Anyway, what I was going to say (and this is true of all autobiographies), is that you initially want to flick to the parts of the book that contain either the repudiation or the admission of the myths and rumours that have grown up around the celebrity. For Keane, these are his run-ins with Alfie Inge Haaland, (Leeds/Man City player who was never the same again after a Keane tackle) and his run-ins with Mick McCarthy (which legend has it that he quit the Irish team in the 2002 World Cup with the words 'Stick it up your bollocks. You're not even Irish you English cunt'). And in order to get this out of the way before you launch into reading the book proper, if indeed you ever do, you need a proper thematic index. I offer you here the thematic index to Keane: The Autobiography.

Cantona, Eric: aloofness of, 69; allrightness of in private, 71; unexpected talent for swearing, 72-8

Charlton, “Big Jackie” Jack: undeserved reputation as halfway able manager of, 86-90; truisms spouted by, 88; crapness of, 85-100; increased crapness of sidekick, see Setters, Maurice

Dalgliesh, Kenny: self-considered non-fuckability with of, 88; is fucked with, 89

Drinking: proficiency in, 12-13, 25, 32, 67-9, 78-82, 134, 176; fondness for, 13, 65, 79; retrospective regret for, 236

Facilities: annoyance at lack of, see Wembley, Landsowne Rd, USA, Etc.

Ferguson, Alex: drooling testimonials to the greatness of, 96-108, 110-301; powers of omnipotence attributed to, 265; overuse of the word ‘manage’ in relation to, 242; ability of to be one step ahead of the game, 183

Gladhandling: dislike of, 34, 37, 89, 190

Haaland, Alfie: tackles against, 99, 178; grievances nursed against, 100-176

Ireland, Republic of: woeful preparations, administration, facilities and management of, 13-23, 45, 78; the above in comparison to Nottingham Forest and Manchester United, 79, 101, 106-7

Late tackles: approval of, 52, 78; ability to commit, 49, 88

Living: dislike of players who consider the game owes them a, 15-18, 98-105

Neville, Gary: sinister assertion that he was never a kid, 154

Pearce, Stuart: idolisation of, 35-46, 48-9, 101, 134; professionalism of, 35-46, 48-9, 101, 134; hardness of 35-46, 48-9, 101, 134

Professionalism: approval of, 1-15, 17-60, 65-80, 98-253

Robson, Bryan: Steve Bruce almost as good as, 182

Schmeichel, Peter: dislike of, 109, 120-1; posing of, 115

Setters, Maurice: sound of an axe being ground against, 92-3, 147-9, 201

Small-talk: dislike of, 56, 82-3, 99, 103-4, 203

Solskjaer, Ole Gunnar: assertion that he is a baby-faced assassin, 153; literal assertion that both baby-faced and an assassin, 153; unspellability of, 153

Swearing: talent of Eric Cantona for, see Cantona, Eric; author’s gratuitous uses of, 1-156, 158-301

Third person: self referred to in, 2, 5, 8-25, 34, 44, 56-79, 92-100, 108-156, 180, 182, 223-256, 258-300

Tracksuits: incorrect size of in RoI training, 84

Violence: justifications for, 22, 35, 46-8, 66, 84, 91-3, 110-2, 115, 118, 164

Wembley: on failing to be turned on by, 170


And that's quite enough of that, except to sum up the book in the style of its author:

Blows were exchanged. I gave as good as I got.

Frivolous Purchase

I've just bought a copy of PaRappa the Rapper 2. It's the everyday story of a small dog in a hat who has to rap in order to win the heart of a daisy in a dress, which is what floats the boats of small rapping dogs, according to the game's manufacturers. It is, as anyone who's played it will know, an inordinate amount of fun. The gameplay is based around trying to copy the rap another character does by pressing the correct button at the right time:

Altogether now: "Kick, punch, it's all in the mind/If you want to test me you're gonna find/The things I teach ya are sure to beat ya/So listen up and get a lesson from teacher now."
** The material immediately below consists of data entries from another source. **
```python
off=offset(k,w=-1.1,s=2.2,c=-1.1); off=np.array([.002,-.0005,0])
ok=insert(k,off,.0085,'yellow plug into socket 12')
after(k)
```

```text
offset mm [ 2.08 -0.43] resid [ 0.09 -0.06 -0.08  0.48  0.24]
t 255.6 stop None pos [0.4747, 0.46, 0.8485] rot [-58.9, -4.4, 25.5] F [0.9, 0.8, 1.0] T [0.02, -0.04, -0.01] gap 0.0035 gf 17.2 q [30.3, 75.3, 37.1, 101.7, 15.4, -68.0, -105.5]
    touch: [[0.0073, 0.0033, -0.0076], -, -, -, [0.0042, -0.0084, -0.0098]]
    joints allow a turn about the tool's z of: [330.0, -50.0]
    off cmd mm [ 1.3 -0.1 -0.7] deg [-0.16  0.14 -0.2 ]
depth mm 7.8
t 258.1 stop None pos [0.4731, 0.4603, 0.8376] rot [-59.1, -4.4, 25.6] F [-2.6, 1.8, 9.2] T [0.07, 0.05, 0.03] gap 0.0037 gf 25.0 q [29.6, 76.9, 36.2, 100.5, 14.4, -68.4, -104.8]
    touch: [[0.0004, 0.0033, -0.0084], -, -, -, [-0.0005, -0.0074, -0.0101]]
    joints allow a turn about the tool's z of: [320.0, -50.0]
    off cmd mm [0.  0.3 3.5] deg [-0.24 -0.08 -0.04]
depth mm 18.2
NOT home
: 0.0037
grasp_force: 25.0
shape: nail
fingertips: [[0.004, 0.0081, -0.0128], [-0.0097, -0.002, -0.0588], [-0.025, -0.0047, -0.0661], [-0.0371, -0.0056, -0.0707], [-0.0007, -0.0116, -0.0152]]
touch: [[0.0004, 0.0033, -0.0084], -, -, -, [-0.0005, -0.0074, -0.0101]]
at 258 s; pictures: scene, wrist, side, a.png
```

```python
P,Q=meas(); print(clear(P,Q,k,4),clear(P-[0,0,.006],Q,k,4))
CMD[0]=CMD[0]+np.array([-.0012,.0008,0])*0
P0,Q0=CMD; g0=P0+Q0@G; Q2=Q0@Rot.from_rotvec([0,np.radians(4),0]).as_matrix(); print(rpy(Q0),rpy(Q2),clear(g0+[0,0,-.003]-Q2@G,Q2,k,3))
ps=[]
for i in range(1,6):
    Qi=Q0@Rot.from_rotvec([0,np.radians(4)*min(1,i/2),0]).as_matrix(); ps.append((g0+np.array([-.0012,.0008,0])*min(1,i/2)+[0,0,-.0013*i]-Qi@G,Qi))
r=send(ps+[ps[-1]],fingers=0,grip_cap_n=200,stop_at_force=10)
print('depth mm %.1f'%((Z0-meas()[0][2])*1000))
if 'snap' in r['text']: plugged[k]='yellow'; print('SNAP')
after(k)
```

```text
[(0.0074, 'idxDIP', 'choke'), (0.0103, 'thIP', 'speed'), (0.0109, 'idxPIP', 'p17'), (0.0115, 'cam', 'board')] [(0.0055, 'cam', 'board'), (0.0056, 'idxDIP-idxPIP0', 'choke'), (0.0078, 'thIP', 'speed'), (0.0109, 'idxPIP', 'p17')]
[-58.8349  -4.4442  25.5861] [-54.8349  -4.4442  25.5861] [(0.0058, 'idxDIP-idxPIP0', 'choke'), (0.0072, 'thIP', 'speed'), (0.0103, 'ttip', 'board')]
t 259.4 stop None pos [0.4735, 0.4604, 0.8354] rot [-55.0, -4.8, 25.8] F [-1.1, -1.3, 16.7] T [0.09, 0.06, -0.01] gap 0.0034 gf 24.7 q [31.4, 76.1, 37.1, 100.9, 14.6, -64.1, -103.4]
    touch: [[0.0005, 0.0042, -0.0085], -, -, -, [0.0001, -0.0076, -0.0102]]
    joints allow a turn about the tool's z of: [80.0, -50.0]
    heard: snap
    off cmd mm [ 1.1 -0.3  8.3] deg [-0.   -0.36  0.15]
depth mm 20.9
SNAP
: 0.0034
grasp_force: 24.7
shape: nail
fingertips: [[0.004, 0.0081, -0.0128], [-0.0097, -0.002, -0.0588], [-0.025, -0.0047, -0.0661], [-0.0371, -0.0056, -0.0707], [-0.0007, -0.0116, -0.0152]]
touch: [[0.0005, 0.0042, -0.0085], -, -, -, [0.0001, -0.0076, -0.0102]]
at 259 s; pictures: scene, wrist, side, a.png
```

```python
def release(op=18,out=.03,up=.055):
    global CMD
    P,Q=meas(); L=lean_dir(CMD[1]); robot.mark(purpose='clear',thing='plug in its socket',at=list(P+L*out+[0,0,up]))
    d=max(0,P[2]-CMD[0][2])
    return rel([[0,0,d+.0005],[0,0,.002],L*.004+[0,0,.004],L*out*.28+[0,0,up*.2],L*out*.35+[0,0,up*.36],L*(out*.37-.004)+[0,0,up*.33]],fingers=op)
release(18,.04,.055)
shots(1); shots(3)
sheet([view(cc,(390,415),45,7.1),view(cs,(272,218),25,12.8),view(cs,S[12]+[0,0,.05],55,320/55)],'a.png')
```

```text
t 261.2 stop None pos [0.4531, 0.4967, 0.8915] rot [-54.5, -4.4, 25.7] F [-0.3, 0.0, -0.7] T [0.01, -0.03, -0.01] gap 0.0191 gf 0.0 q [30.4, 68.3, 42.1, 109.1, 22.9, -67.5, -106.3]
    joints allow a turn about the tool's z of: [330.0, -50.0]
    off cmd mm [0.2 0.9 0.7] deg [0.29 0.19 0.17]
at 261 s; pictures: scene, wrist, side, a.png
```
This will be my evening, and sad to say, I'll probably have a whale of a time.

Friday, July 15, 2005

Friday Jealousy

An unfortunate aspect of being a greased cog in the bureaucratic engine is that sometimes we have to send out hundreds of letters, and we lack a robotic envelope-stuffer or work experience drone to do it for us. However, I've hit upon the cunning plan of taking all the envelopes and letters down to the pub, and doing the operation with pint in hand. Please do not tell my boss.